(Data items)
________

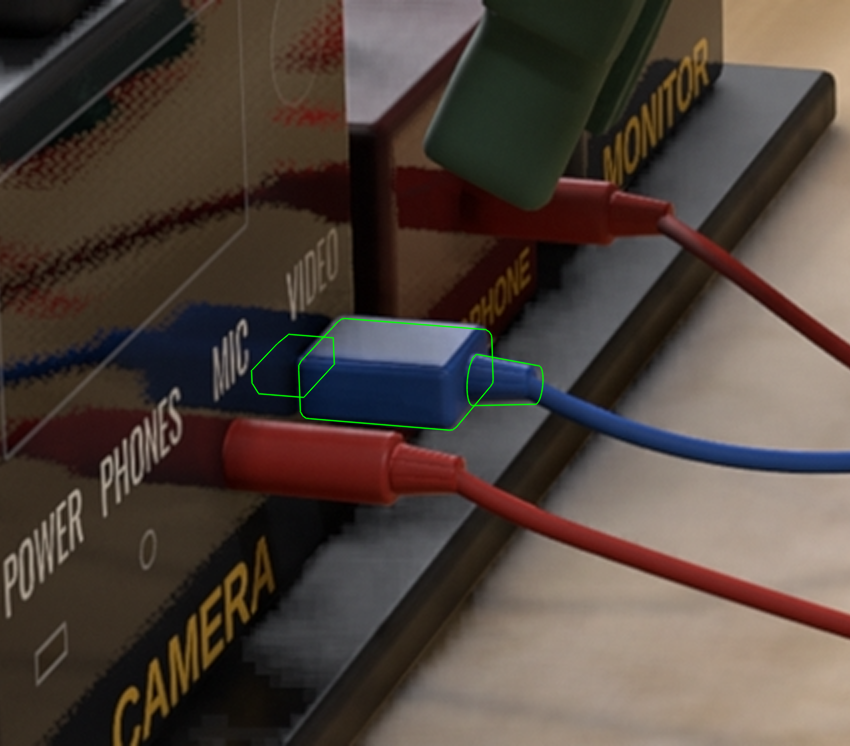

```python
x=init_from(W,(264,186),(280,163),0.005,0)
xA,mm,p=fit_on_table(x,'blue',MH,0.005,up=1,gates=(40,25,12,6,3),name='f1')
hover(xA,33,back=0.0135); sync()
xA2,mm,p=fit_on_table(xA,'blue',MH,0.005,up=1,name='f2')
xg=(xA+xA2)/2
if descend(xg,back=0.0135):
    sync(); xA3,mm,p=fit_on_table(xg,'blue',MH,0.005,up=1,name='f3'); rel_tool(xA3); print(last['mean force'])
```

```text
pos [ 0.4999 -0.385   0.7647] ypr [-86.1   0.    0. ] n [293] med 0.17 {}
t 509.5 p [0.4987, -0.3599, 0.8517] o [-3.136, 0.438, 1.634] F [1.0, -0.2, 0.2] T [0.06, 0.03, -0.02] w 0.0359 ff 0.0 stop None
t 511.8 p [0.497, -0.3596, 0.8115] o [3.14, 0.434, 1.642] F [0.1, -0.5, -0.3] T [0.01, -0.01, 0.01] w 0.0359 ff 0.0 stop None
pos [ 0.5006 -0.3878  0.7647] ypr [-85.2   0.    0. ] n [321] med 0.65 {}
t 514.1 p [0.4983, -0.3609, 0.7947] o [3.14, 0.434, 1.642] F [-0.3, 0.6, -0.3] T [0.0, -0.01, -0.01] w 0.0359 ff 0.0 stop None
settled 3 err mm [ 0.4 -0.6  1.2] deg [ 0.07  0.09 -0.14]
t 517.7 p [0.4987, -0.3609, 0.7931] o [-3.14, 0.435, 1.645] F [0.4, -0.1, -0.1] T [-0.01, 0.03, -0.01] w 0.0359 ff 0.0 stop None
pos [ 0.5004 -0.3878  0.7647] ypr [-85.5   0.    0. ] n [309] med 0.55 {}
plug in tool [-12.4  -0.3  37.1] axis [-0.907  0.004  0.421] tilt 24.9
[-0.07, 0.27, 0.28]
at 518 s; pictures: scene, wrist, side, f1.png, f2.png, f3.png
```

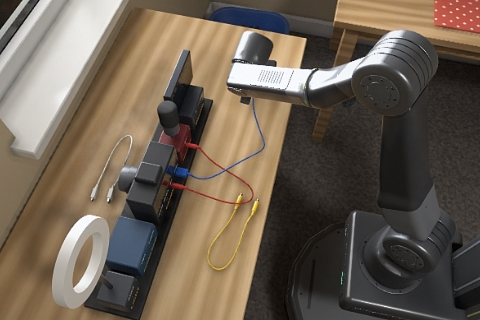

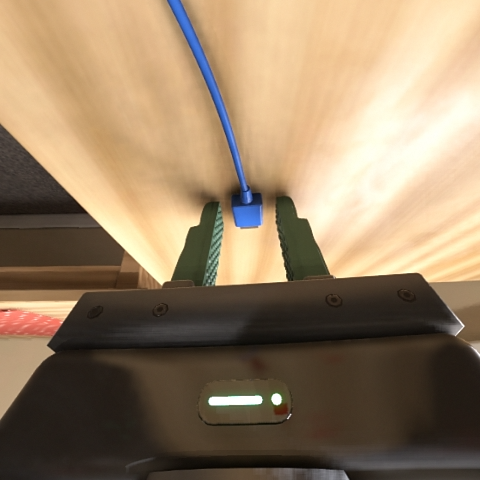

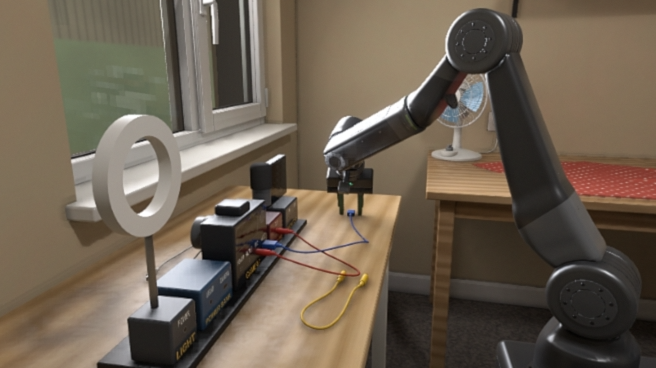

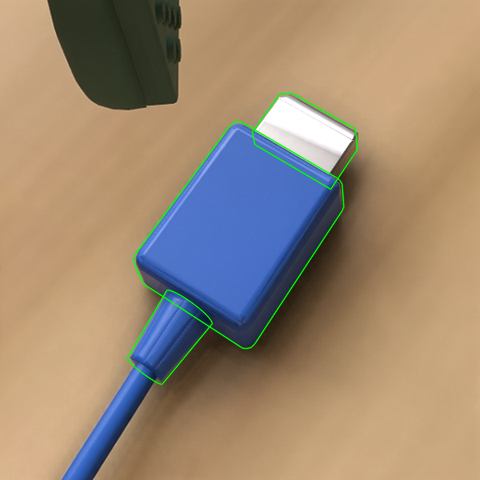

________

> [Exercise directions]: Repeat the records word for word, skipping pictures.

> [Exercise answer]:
```python
x=init_from(W,(264,186),(280,163),0.005,0)
xA,mm,p=fit_on_table(x,'blue',MH,0.005,up=1,gates=(40,25,12,6,3),name='f1')
hover(xA,33,back=0.0135); sync()
xA2,mm,p=fit_on_table(xA,'blue',MH,0.005,up=1,name='f2')
xg=(xA+xA2)/2
if descend(xg,back=0.0135):
    sync(); xA3,mm,p=fit_on_table(xg,'blue',MH,0.005,up=1,name='f3'); rel_tool(xA3); print(last['mean force'])
```

```text
pos [ 0.4999 -0.385   0.7647] ypr [-86.1   0.    0. ] n [293] med 0.17 {}
t 509.5 p [0.4987, -0.3599, 0.8517] o [-3.136, 0.438, 1.634] F [1.0, -0.2, 0.2] T [0.06, 0.03, -0.02] w 0.0359 ff 0.0 stop None
t 511.8 p [0.497, -0.3596, 0.8115] o [3.14, 0.434, 1.642] F [0.1, -0.5, -0.3] T [0.01, -0.01, 0.01] w 0.0359 ff 0.0 stop None
pos [ 0.5006 -0.3878  0.7647] ypr [-85.2   0.    0. ] n [321] med 0.65 {}
t 514.1 p [0.4983, -0.3609, 0.7947] o [3.14, 0.434, 1.642] F [-0.3, 0.6, -0.3] T [0.0, -0.01, -0.01] w 0.0359 ff 0.0 stop None
settled 3 err mm [ 0.4 -0.6  1.2] deg [ 0.07  0.09 -0.14]
t 517.7 p [0.4987, -0.3609, 0.7931] o [-3.14, 0.435, 1.645] F [0.4, -0.1, -0.1] T [-0.01, 0.03, -0.01] w 0.0359 ff 0.0 stop None
pos [ 0.5004 -0.3878  0.7647] ypr [-85.5   0.    0. ] n [309] med 0.55 {}
plug in tool [-12.4  -0.3  37.1] axis [-0.907  0.004  0.421] tilt 24.9
[-0.07, 0.27, 0.28]
at 518 s; pictures: scene, wrist, side, f1.png, f2.png, f3.png
```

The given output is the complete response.